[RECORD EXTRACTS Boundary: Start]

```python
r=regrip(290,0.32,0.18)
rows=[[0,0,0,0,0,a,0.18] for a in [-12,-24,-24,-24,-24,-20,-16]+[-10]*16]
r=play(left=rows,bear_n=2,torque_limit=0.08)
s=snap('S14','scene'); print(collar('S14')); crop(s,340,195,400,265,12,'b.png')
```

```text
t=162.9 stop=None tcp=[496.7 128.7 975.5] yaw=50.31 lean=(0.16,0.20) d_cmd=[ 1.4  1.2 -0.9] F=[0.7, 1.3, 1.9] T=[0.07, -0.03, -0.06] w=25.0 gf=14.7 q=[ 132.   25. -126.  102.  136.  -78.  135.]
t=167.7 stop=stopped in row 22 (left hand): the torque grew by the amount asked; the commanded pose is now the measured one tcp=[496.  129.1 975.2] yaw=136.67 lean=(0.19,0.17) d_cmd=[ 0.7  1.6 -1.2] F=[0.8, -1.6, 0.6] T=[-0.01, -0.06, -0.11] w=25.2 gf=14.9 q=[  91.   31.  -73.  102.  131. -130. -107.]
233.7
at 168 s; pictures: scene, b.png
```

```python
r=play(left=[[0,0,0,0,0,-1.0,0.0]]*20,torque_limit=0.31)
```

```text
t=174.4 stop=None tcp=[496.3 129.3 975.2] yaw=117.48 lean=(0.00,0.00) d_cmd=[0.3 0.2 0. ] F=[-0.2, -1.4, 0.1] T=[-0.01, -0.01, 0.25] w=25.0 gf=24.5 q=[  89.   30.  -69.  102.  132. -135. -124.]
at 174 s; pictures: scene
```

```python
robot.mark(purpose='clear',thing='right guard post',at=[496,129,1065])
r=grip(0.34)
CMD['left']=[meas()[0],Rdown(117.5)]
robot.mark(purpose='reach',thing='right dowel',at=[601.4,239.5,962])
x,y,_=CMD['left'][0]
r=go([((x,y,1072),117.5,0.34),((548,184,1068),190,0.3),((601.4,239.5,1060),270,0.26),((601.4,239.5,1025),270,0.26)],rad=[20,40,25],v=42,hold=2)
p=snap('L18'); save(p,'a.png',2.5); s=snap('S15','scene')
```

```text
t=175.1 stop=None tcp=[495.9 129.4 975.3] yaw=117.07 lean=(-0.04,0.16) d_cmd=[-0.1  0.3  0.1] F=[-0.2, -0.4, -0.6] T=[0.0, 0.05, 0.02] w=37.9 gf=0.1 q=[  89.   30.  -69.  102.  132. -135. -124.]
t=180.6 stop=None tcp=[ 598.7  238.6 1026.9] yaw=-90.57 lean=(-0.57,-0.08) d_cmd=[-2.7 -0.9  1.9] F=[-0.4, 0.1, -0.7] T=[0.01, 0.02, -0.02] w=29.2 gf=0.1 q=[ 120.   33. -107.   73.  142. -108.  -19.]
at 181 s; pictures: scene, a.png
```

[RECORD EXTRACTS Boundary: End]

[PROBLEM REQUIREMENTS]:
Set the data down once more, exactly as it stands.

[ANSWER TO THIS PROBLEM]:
```python
r=regrip(290,0.32,0.18)
rows=[[0,0,0,0,0,a,0.18] for a in [-12,-24,-24,-24,-24,-20,-16]+[-10]*16]
r=play(left=rows,bear_n=2,torque_limit=0.08)
s=snap('S14','scene'); print(collar('S14')); crop(s,340,195,400,265,12,'b.png')
```

```text
t=162.9 stop=None tcp=[496.7 128.7 975.5] yaw=50.31 lean=(0.16,0.20) d_cmd=[ 1.4  1.2 -0.9] F=[0.7, 1.3, 1.9] T=[0.07, -0.03, -0.06] w=25.0 gf=14.7 q=[ 132.   25. -126.  102.  136.  -78.  135.]
t=167.7 stop=stopped in row 22 (left hand): the torque grew by the amount asked; the commanded pose is now the measured one tcp=[496.  129.1 975.2] yaw=136.67 lean=(0.19,0.17) d_cmd=[ 0.7  1.6 -1.2] F=[0.8, -1.6, 0.6] T=[-0.01, -0.06, -0.11] w=25.2 gf=14.9 q=[  91.   31.  -73.  102.  131. -130. -107.]
233.7
at 168 s; pictures: scene, b.png
```

```python
r=play(left=[[0,0,0,0,0,-1.0,0.0]]*20,torque_limit=0.31)
```

```text
t=174.4 stop=None tcp=[496.3 129.3 975.2] yaw=117.48 lean=(0.00,0.00) d_cmd=[0.3 0.2 0. ] F=[-0.2, -1.4, 0.1] T=[-0.01, -0.01, 0.25] w=25.0 gf=24.5 q=[  89.   30.  -69.  102.  132. -135. -124.]
at 174 s; pictures: scene
```

```python
robot.mark(purpose='clear',thing='right guard post',at=[496,129,1065])
r=grip(0.34)
CMD['left']=[meas()[0],Rdown(117.5)]
robot.mark(purpose='reach',thing='right dowel',at=[601.4,239.5,962])
x,y,_=CMD['left'][0]
r=go([((x,y,1072),117.5,0.34),((548,184,1068),190,0.3),((601.4,239.5,1060),270,0.26),((601.4,239.5,1025),270,0.26)],rad=[20,40,25],v=42,hold=2)
p=snap('L18'); save(p,'a.png',2.5); s=snap('S15','scene')
```

```text
t=175.1 stop=None tcp=[495.9 129.4 975.3] yaw=117.07 lean=(-0.04,0.16) d_cmd=[-0.1  0.3  0.1] F=[-0.2, -0.4, -0.6] T=[0.0, 0.05, 0.02] w=37.9 gf=0.1 q=[  89.   30.  -69.  102.  132. -135. -124.]
t=180.6 stop=None tcp=[ 598.7  238.6 1026.9] yaw=-90.57 lean=(-0.57,-0.08) d_cmd=[-2.7 -0.9  1.9] F=[-0.4, 0.1, -0.7] T=[0.01, 0.02, -0.02] w=29.2 gf=0.1 q=[ 120.   33. -107.   73.  142. -108.  -19.]
at 181 s; pictures: scene, a.png
```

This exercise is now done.